How do I get set up?

The projects are configured for Netduino Plus 2 hardware and .net MicroFramework 4.3. There are instructions on setting up Visual Studio 2012 on the Netduino forums. You should be able to clone the code, build it in Visual Studio 2012 or later and deploy it to your Netduino Plus.

AdafruitMotorShieldNote: Netduino support for Visual Studio 2013 is experimental, but we've found it works brilliantly. If you are using VS2013, there are special instructions on setting up.

Contribution guidelines

We invite and encourage pull requests. Each request will undergo code review before being merged. We use GitFlow, which reserves the master branch for published releases. Therefore, please push your code to develop or a feature branch off develop. Atlassian SourceTree has built-in support for GitFlow and makes it all very simple.

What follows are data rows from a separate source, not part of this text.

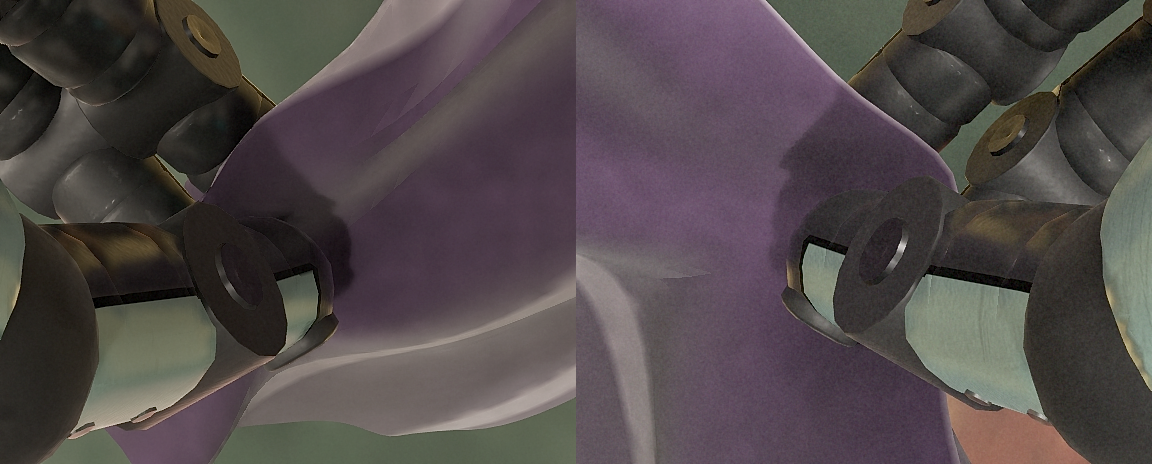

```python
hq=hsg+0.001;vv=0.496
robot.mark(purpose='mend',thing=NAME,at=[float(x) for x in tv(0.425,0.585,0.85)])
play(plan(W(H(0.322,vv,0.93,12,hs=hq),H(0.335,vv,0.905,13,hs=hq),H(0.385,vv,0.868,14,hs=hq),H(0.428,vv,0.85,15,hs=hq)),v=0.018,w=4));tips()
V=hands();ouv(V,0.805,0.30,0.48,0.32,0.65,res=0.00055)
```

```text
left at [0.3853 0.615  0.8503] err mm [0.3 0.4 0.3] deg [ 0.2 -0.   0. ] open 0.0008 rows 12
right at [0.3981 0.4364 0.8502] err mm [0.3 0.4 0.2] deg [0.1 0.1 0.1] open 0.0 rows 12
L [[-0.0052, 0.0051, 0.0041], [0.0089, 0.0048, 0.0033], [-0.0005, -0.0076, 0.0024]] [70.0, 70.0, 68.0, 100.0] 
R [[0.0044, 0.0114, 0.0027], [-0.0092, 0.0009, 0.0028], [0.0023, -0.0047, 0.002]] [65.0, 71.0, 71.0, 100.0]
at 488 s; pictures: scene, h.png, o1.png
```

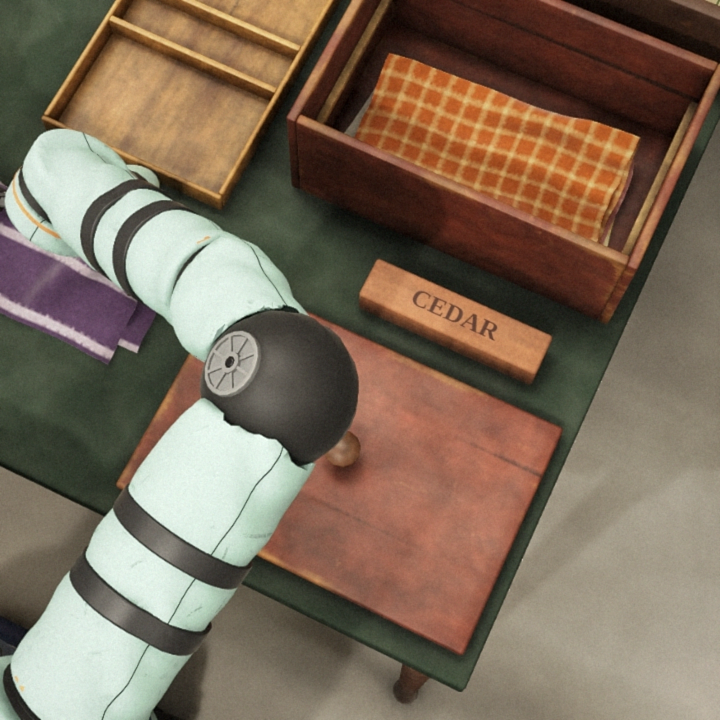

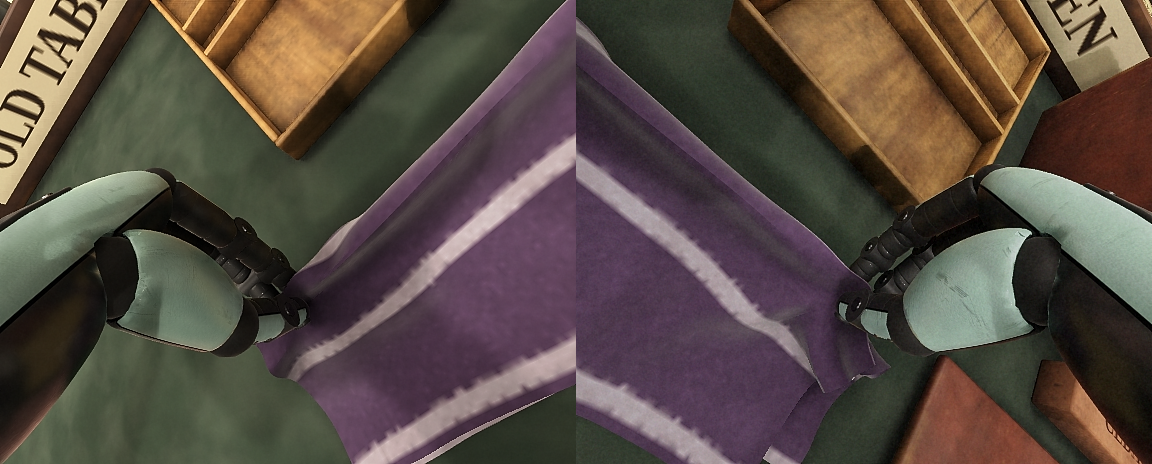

When you push code or submit a pull request to this repository, you are agreeing that your code is irrevocably donated to the project and is covered by the project's free culture license. Note that the license allows for commercial use of the code. Please don't submit code if you are not comfortable with that.

What needs to be done?

Some ideas for future work:

  • Additional motor types
    • DC motors
    • Servo motors
  • Other motor shields
    • Sparkfun motor control shield (part complete - stepper motor implemented)
    • Adafruit motor shiled - abandoned work on the v1 shield, awaiting delivery of a v2 shield.
  • Unit tests: We love unit tests, but haven't found a good way of doing that with micro-framework projects. We would love some contribution in this area. Can you work out how we could unit test a micro-framework project?